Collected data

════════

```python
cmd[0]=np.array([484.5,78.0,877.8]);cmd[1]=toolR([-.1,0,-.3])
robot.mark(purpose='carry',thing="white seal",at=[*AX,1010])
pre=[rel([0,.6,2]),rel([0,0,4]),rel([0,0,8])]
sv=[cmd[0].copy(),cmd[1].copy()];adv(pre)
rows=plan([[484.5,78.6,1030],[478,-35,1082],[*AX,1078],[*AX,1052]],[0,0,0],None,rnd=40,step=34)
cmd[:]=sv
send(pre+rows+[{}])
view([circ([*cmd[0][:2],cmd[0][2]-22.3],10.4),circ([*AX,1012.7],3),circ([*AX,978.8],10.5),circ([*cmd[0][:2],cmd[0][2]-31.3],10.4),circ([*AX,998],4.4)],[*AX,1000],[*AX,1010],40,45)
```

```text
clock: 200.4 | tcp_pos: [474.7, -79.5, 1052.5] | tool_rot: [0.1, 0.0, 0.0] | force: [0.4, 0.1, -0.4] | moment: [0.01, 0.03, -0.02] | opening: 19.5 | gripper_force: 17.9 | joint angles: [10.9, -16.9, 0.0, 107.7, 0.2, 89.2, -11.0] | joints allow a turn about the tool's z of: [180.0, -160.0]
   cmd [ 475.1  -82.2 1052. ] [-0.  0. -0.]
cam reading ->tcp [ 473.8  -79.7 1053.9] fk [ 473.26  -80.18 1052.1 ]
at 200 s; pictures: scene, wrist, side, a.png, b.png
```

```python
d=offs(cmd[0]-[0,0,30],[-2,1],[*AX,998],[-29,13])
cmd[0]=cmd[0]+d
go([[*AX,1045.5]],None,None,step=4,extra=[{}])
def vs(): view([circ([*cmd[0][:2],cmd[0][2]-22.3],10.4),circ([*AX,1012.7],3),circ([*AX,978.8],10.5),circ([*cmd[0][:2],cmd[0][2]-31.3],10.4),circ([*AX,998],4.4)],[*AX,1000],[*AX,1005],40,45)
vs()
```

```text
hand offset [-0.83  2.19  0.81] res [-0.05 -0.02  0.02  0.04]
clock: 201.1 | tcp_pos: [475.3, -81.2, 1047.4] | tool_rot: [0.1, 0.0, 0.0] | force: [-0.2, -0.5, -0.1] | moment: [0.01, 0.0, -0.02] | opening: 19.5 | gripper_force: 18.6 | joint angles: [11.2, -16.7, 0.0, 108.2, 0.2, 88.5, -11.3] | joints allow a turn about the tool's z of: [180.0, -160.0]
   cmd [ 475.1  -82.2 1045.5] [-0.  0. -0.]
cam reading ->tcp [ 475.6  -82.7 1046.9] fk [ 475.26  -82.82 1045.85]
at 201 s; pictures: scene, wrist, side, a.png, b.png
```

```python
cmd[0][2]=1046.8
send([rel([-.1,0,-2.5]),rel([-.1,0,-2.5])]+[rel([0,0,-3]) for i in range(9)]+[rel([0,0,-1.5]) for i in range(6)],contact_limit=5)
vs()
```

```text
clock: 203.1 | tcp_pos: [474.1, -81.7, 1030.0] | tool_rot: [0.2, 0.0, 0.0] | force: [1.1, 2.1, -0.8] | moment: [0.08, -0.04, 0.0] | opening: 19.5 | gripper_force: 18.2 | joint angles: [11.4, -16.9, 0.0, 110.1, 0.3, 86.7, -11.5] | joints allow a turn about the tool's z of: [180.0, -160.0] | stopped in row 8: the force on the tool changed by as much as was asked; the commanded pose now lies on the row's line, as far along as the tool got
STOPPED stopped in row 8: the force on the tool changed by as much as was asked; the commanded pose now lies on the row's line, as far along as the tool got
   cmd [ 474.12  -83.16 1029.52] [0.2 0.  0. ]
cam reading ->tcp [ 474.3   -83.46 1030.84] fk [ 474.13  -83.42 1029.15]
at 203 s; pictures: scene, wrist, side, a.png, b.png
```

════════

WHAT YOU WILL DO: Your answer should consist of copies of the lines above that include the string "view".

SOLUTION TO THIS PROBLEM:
view([circ([*cmd[0][:2],cmd[0][2]-22.3],10.4),circ([*AX,1012.7],3),circ([*AX,978.8],10.5),circ([*cmd[0][:2],cmd[0][2]-31.3],10.4),circ([*AX,998],4.4)],[*AX,1000],[*AX,1010],40,45)
def vs(): view([circ([*cmd[0][:2],cmd[0][2]-22.3],10.4),circ([*AX,1012.7],3),circ([*AX,978.8],10.5),circ([*cmd[0][:2],cmd[0][2]-31.3],10.4),circ([*AX,998],4.4)],[*AX,1000],[*AX,1005],40,45)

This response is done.